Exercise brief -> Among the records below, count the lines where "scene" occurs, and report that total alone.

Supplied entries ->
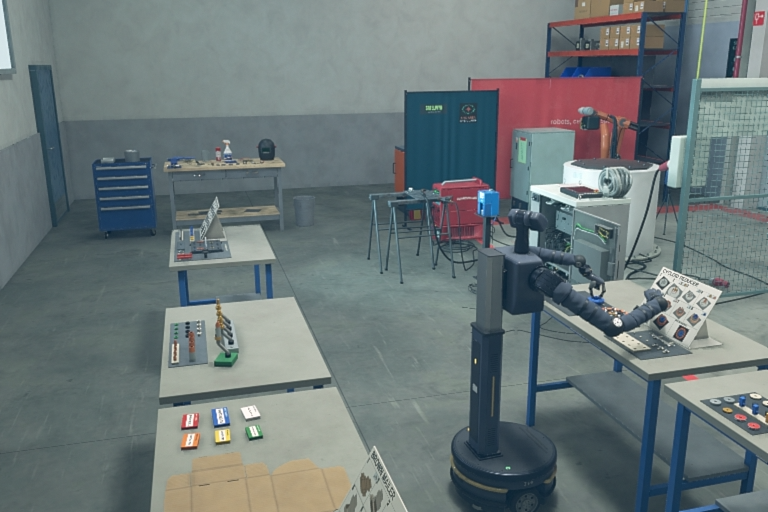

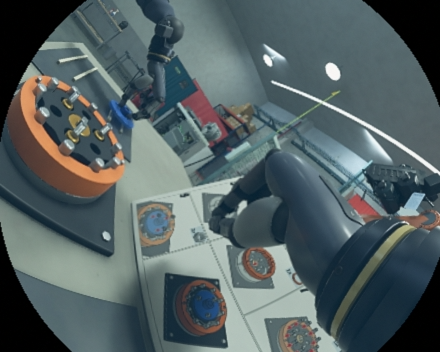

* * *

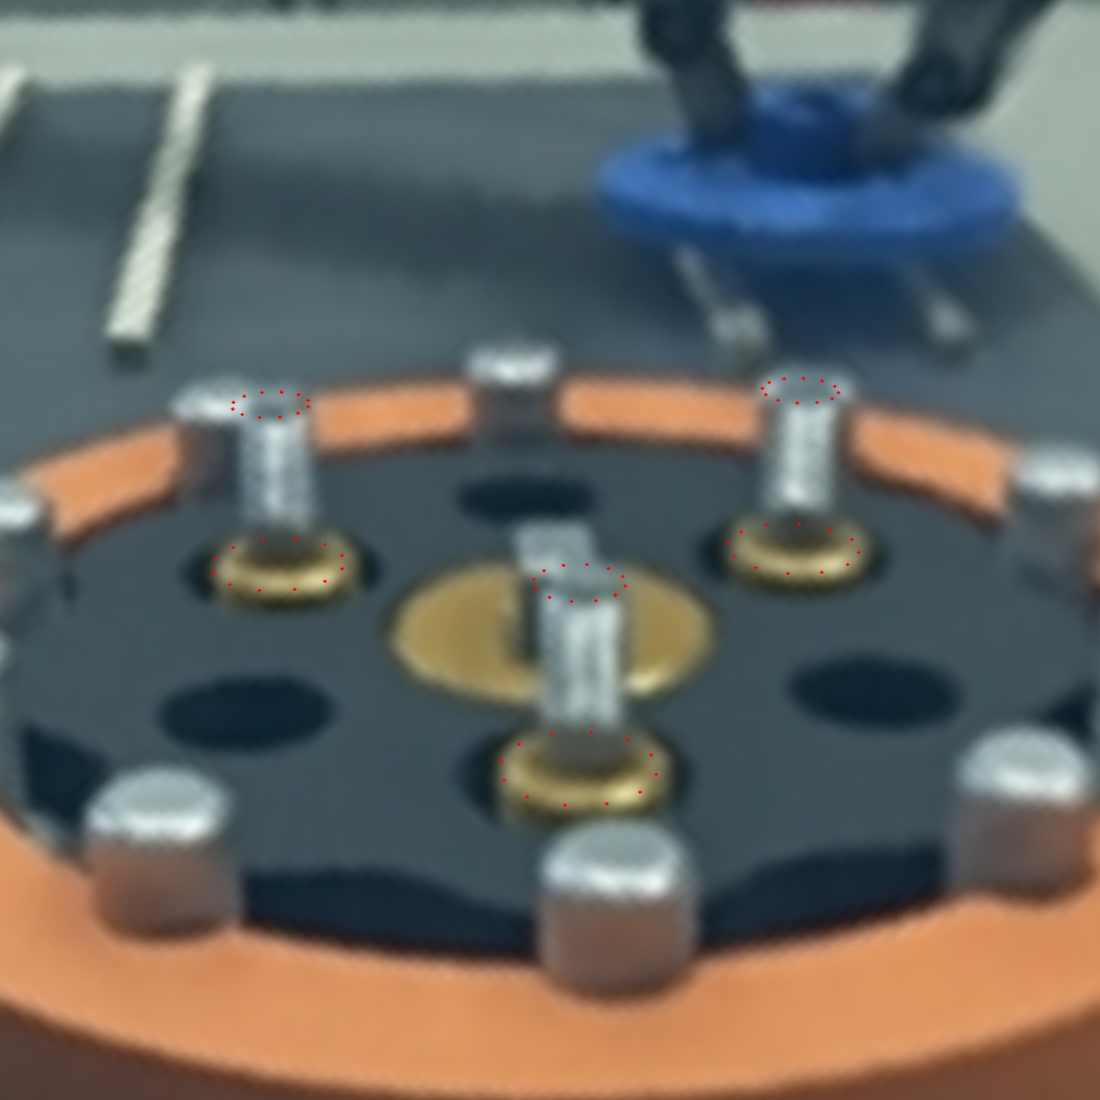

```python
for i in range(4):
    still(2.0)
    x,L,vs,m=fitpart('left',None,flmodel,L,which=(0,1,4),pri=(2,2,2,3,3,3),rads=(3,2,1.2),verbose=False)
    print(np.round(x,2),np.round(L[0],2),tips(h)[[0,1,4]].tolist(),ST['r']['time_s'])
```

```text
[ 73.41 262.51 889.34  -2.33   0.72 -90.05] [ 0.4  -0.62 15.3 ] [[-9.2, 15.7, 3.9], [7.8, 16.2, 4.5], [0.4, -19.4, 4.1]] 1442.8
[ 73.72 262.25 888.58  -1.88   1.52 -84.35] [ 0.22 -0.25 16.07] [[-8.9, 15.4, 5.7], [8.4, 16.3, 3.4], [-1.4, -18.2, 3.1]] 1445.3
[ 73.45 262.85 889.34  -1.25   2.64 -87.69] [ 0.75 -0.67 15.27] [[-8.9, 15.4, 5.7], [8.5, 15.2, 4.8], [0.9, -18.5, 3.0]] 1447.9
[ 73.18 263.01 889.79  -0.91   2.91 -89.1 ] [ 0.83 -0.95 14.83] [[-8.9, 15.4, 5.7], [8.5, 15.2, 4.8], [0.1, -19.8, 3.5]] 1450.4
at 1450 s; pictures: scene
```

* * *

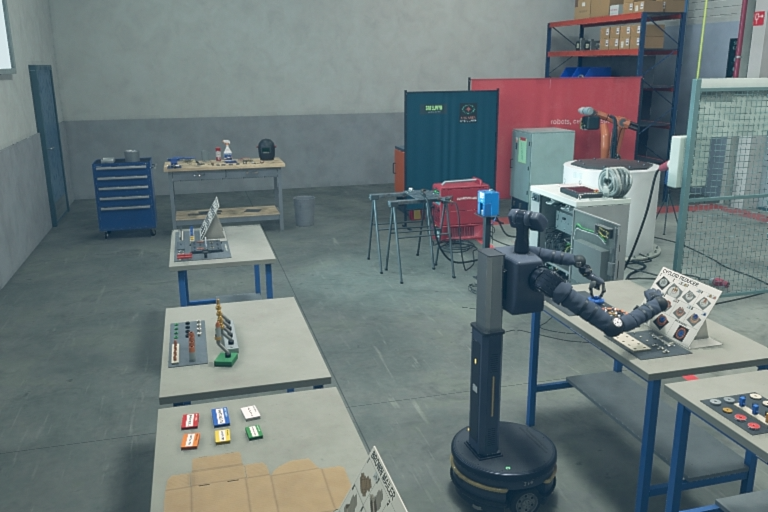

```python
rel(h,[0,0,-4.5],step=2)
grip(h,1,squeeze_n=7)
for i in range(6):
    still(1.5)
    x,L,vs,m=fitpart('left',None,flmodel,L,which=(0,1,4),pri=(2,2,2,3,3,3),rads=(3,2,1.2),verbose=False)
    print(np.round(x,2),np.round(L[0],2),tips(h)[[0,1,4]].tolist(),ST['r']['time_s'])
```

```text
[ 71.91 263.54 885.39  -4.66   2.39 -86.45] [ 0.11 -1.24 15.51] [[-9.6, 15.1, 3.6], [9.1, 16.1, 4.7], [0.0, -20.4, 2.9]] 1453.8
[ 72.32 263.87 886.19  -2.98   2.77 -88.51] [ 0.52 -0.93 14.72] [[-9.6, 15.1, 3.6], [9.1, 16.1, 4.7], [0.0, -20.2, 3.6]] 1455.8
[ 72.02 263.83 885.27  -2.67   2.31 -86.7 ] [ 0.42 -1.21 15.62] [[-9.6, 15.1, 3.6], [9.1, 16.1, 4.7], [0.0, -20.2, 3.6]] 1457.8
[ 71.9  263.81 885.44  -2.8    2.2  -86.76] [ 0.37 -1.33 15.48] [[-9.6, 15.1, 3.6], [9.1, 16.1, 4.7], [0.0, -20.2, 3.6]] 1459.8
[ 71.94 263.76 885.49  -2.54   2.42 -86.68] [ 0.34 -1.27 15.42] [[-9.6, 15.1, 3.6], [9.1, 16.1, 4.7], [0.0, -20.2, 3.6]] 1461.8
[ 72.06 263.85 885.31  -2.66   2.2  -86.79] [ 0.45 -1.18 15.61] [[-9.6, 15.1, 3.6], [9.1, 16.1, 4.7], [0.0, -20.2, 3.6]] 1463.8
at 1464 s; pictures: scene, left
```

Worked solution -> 2